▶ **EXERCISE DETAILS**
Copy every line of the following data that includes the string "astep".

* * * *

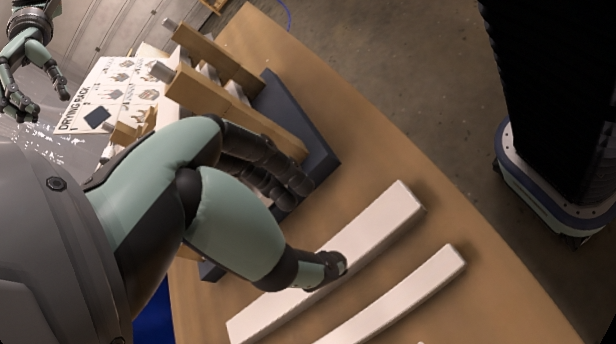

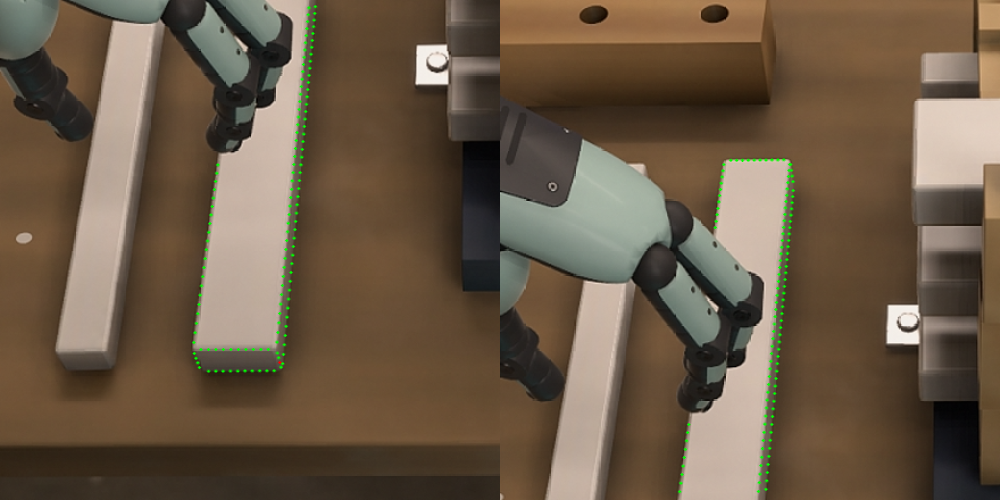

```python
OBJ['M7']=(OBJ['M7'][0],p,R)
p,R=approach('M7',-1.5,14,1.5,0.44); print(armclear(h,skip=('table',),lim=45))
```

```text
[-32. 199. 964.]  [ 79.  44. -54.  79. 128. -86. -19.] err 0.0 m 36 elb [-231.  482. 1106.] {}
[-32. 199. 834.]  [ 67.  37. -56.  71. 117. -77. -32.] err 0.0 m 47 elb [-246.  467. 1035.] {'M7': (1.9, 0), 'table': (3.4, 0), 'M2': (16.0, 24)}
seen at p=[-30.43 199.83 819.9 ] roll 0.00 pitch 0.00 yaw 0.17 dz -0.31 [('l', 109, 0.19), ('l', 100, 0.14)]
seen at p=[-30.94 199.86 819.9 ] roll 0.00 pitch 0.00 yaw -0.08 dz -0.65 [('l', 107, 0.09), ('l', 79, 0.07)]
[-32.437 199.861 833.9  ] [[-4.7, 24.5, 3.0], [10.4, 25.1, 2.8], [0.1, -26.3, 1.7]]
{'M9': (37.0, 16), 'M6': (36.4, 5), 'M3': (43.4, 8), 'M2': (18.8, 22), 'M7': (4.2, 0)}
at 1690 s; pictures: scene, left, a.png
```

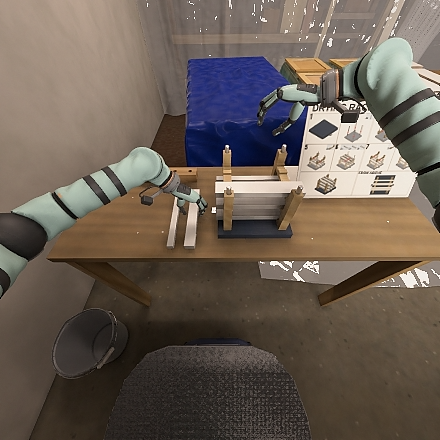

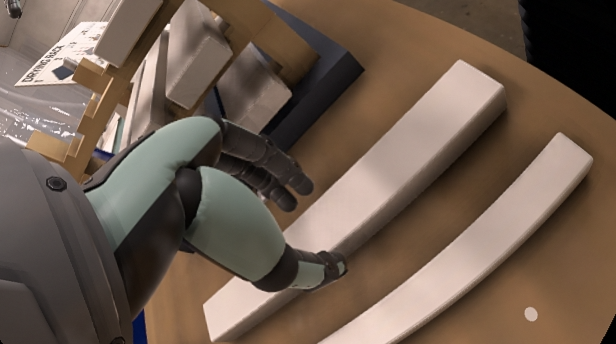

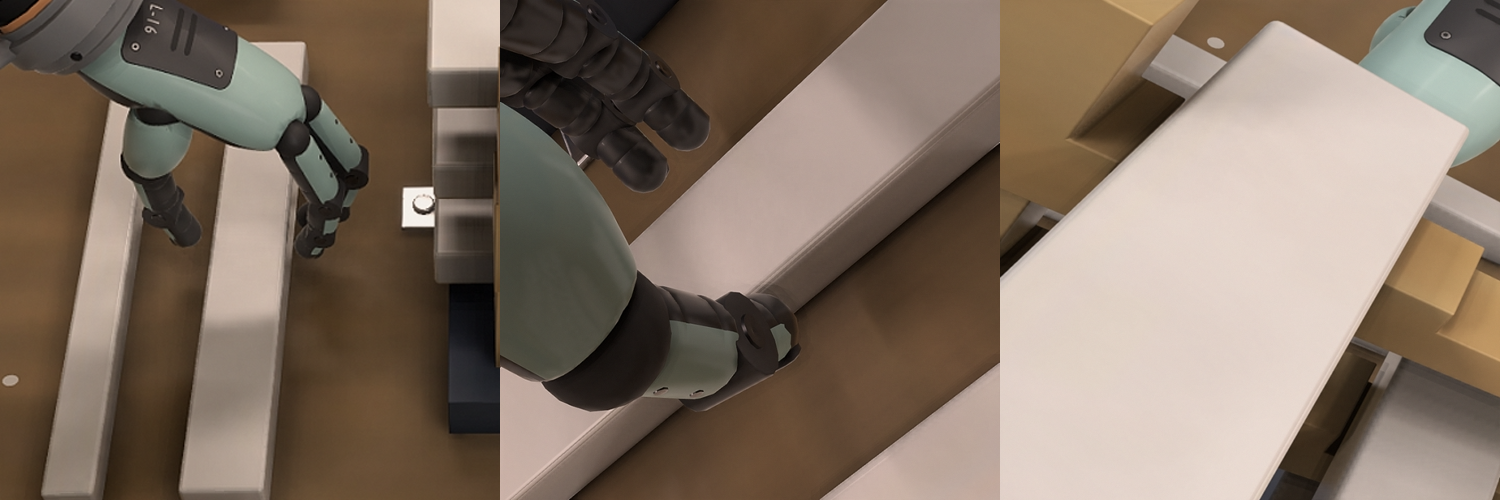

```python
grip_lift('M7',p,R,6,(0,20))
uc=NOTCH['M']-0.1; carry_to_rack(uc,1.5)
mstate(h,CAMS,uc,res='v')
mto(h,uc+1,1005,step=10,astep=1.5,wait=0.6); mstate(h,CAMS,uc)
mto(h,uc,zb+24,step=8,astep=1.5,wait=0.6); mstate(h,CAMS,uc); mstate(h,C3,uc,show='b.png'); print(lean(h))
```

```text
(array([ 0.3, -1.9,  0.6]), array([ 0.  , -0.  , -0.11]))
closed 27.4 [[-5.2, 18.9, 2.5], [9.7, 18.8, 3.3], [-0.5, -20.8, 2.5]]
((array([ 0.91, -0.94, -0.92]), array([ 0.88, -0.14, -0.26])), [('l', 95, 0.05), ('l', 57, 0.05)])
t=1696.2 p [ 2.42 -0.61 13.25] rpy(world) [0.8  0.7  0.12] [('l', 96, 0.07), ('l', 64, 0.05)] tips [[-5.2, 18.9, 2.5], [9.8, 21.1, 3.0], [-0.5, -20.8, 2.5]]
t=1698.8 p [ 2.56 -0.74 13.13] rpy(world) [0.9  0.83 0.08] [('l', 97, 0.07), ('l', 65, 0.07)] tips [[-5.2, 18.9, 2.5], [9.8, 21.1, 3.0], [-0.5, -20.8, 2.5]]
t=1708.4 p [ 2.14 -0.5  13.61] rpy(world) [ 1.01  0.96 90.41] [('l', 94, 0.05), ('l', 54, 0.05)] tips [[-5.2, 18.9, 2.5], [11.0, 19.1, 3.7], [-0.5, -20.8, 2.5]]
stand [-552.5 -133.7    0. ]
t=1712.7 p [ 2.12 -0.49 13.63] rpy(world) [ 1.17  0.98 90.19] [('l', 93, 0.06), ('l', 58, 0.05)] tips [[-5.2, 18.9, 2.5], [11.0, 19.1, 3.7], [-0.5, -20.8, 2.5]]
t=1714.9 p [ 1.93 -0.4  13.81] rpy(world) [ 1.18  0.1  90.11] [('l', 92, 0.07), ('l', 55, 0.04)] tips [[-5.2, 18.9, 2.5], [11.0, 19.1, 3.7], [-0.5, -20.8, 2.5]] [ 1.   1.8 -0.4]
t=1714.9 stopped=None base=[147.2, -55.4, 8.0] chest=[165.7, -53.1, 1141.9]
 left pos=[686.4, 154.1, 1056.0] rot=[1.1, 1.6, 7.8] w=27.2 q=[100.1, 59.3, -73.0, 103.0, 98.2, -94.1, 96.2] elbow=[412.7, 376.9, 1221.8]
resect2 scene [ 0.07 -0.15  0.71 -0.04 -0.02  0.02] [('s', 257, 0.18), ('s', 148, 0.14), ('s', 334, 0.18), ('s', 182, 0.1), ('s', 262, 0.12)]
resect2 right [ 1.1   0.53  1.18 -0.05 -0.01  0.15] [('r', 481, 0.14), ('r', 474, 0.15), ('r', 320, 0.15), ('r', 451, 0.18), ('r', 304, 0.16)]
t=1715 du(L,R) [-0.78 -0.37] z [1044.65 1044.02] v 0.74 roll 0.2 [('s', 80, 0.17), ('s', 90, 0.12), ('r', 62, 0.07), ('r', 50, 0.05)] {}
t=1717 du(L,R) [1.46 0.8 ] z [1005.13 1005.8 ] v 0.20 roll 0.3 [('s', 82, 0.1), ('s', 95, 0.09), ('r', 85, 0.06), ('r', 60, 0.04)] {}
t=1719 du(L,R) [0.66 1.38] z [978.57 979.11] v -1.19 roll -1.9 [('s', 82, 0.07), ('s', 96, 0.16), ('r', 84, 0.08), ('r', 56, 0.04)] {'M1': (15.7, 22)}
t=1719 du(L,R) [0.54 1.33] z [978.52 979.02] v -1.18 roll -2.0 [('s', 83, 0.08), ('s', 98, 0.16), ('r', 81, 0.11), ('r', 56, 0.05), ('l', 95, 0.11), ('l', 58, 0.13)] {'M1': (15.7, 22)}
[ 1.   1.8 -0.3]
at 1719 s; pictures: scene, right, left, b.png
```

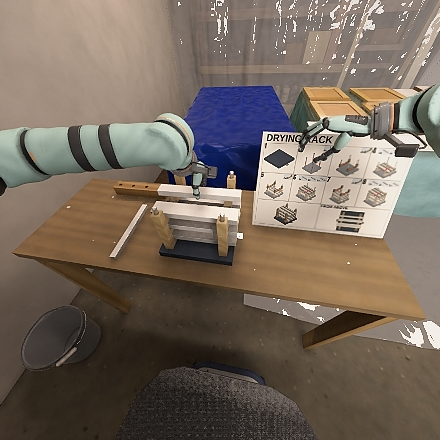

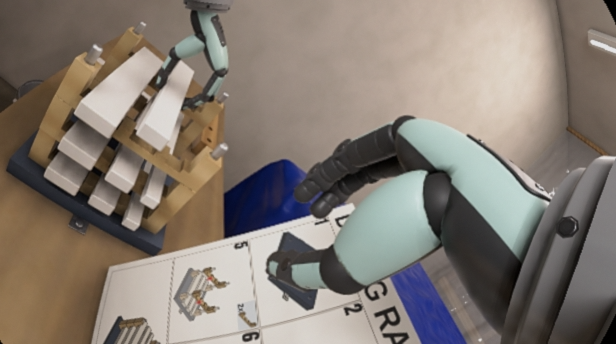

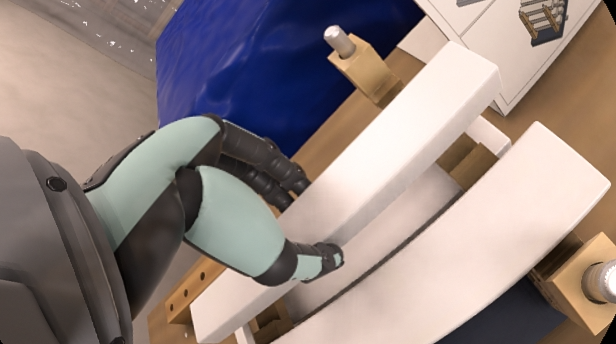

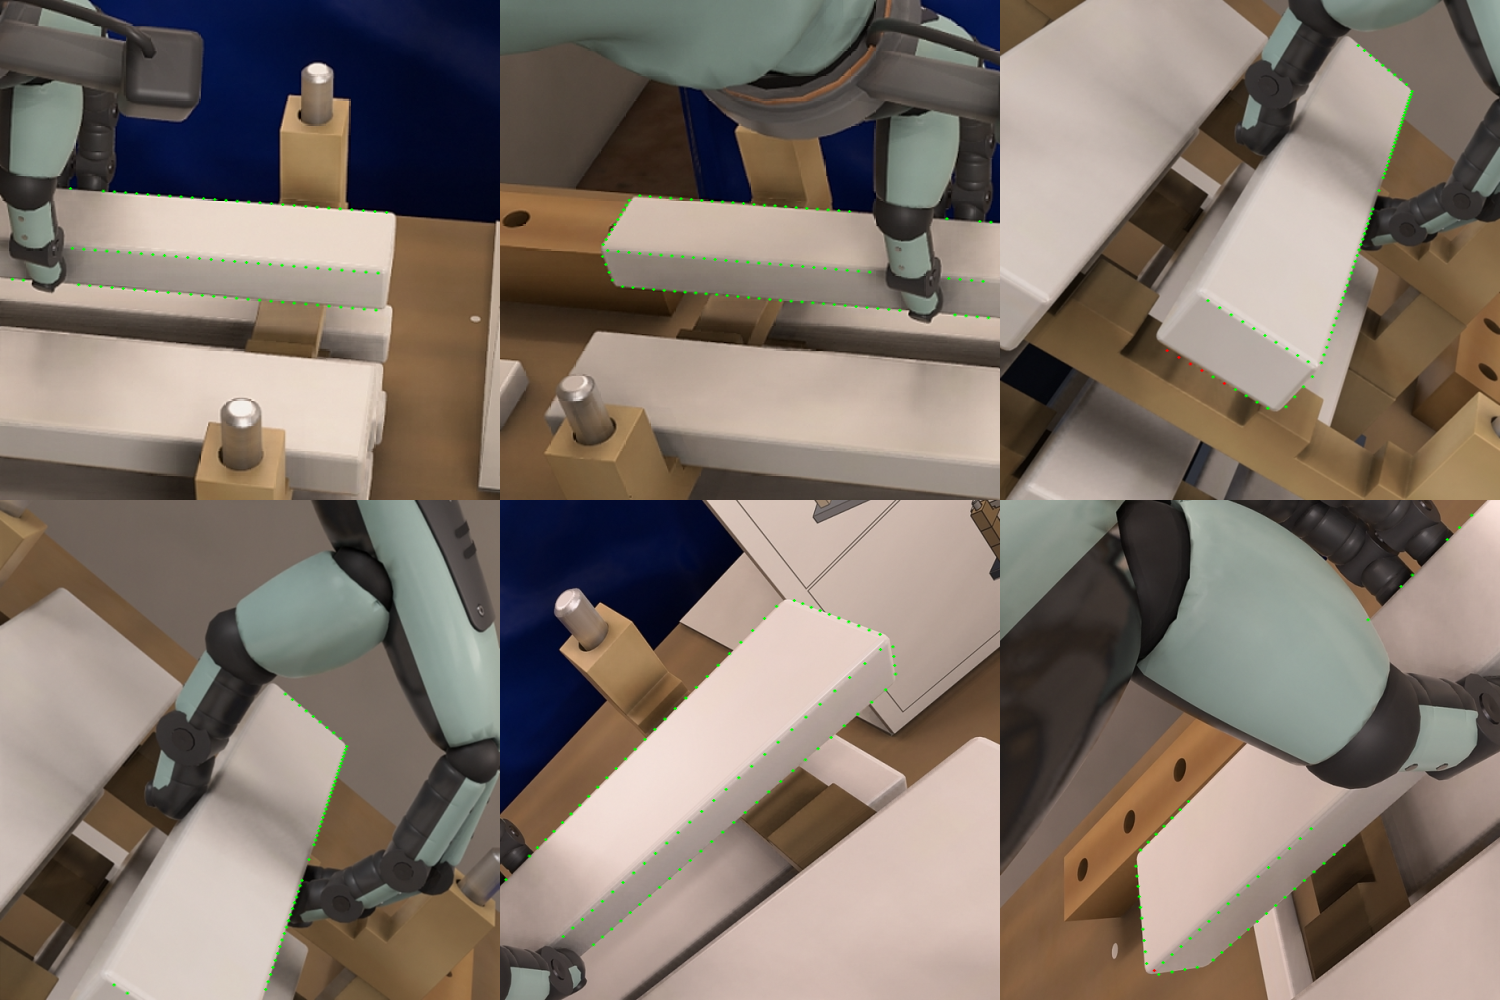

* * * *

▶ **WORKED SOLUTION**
mto(h,uc+1,1005,step=10,astep=1.5,wait=0.6); mstate(h,CAMS,uc)
mto(h,uc,zb+24,step=8,astep=1.5,wait=0.6); mstate(h,CAMS,uc); mstate(h,C3,uc,show='b.png'); print(lean(h))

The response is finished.